Covid-19, Dampak Perang Dagang

by redaksi

Wartapenilia.id—World Trade Organization (WTO) atau organisasi perdagangan dunia, memiliki 164 anggota dan mewakili 99,5% populasi dunia dan 98% perdagangan dunia. Anggotanya bukan hanya negara berdaulat, tetapi juga meliputi wilayah kepabeanan, yang bebas mengatur hubungan dagang mereka sendiri. Sebagai contoh, wilayah kepabeanan Hong Kong—Tiongkok, Makau—Tiongkok, Tiongkoa Taipei (Taiwan).

WTO juga memiliki kekhususannya sendiri dengan menerima Uni Eropa sebagai anggota. Pada saat yang sama, negara anggota Uni Eropa juga menjadi anggota WTO, sehingga setiap negara ini seolah memiliki keanggotaan ganda. Meski demikian, kenyataannya Komisi Eropa-lah yang bertindak sebagai perantara Uni Eropa sekaligus semua negara anggotanya dalam pertemuan dan perundingan digelangang WTO.

Perang dagang USA vs Cina yang berlangsung dari 2018 sampai 2019, berakhir tanpa pemenang justru melahirkan covi-19.  Dari situ, muncul kejanggalan yang membuat rasa penasaran untuk melakukan analisa lebih dalam. Terbukti ada permainan politik dagang tingkat tinggi negara maju. Kepabeanan Tiongkok dengan munculnya covid-19 di Wuhan, Tiongkok, membuat negara-negara tetangganya berempati dan sejenak menghentikan perang dagang dengan US bersama sekutunya Uni Eropa.

Tak berapa lama, US bersama sekutunya melalui Italia mengeluarkan kebijakan lockdown terkait covid-19 dan nanti nya semua sekutu akan me-lockdown negara-nya (berhenti sejenak). Bagaimana dengan nasib negara-negara berkembang yang ada di dunia ini termasuk Indonesia, jelas menjadi korban dan umpan. Pemerintah pusat harus tegas untuk tetap menjalankan roda perekonomian rakyat dan tidak ikut me-lockdown.

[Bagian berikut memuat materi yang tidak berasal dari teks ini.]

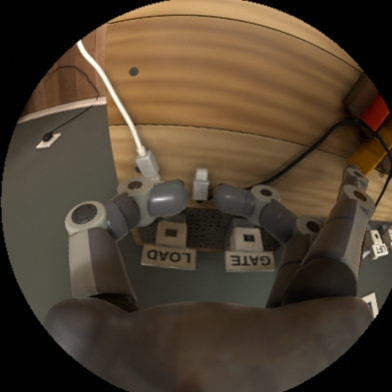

Pemberdayaan Kawasan Ekonomi Regional Asean jawabannya. Asean harus bersatu melawan Politik Ekonomi Uni Eropa, US dan Cina yang saat ini mereka melakukan strategi mengejutkan melalui lockdown tanpa adanya kebijakan dari WTO, terkait ekspor import yang rata-rata menggunakan mata uang USD. Setidaknya ada kecurangan sepihak atas kondisi, negara persemakmuran di dalam Asean yang menjadi batu sandungan Indonesia.

Indonesia kedepannya perlu melakukan pendekatan kepada setiap kepala negara anggota Asean agar dapat persetujuan dari anggota Asean dan mendaftarkan wilayah kepabeanan Asean kepada WTO agar dapat melakukan transaksi ekspor impor di wilayah Asean dapat menggunakan mata uang rupiah. Sehingga terjadi penguatan Nilai mata uang Rupiah terhadap USD dan EURO. Dari situ diharapkan Indonesia bisa menjadi pelopor Asean, dengan membuat gebrakan ekpor import di wilayah Asean menggunakan mata uang rupiah—agar mata uang rupiah semain menguat dan stabil. (***)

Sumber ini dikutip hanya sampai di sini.